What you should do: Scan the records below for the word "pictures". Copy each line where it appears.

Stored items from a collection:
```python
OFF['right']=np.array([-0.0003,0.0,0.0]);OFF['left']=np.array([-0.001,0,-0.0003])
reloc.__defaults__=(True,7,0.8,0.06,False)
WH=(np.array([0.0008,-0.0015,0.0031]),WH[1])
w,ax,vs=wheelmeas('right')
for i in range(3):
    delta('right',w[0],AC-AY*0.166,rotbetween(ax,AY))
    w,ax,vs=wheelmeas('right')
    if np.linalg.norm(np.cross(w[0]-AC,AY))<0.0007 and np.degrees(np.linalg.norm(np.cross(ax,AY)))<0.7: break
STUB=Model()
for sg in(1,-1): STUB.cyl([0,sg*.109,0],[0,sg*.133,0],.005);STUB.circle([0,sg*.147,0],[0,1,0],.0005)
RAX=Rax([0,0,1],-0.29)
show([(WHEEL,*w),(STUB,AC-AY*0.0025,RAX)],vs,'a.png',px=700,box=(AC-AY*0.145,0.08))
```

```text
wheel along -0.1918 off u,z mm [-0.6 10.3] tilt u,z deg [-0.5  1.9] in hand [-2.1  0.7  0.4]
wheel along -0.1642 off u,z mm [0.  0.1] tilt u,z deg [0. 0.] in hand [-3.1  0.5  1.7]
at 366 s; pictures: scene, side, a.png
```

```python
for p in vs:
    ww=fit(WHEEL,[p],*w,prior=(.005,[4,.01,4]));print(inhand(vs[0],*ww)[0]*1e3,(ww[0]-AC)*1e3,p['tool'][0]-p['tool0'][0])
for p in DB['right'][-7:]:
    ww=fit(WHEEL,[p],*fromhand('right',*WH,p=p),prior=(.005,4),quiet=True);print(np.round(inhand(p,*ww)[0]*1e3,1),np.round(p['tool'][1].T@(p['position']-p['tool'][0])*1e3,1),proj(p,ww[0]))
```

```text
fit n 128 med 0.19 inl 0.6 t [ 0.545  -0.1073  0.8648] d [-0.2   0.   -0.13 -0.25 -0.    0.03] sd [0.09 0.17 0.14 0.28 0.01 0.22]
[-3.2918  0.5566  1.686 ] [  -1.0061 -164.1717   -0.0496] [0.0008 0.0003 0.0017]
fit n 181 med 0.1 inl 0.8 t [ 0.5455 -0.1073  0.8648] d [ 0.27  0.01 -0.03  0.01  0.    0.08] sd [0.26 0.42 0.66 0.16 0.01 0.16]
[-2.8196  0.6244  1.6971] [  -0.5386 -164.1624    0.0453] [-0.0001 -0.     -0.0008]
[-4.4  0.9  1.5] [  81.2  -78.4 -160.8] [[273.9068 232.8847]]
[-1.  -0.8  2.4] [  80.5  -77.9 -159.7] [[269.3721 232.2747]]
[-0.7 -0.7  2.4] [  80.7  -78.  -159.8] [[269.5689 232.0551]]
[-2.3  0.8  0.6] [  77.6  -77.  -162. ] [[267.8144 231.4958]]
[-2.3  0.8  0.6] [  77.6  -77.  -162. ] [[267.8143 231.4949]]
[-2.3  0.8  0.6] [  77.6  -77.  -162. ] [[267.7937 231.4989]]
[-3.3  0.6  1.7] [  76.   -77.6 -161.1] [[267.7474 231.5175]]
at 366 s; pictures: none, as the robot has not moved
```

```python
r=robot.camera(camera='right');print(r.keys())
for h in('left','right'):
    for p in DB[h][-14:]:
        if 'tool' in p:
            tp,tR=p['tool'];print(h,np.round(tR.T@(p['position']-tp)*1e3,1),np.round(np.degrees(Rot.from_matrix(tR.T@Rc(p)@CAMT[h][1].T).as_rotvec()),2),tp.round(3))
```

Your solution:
at 366 s; pictures: scene, side, a.png
at 366 s; pictures: none, as the robot has not moved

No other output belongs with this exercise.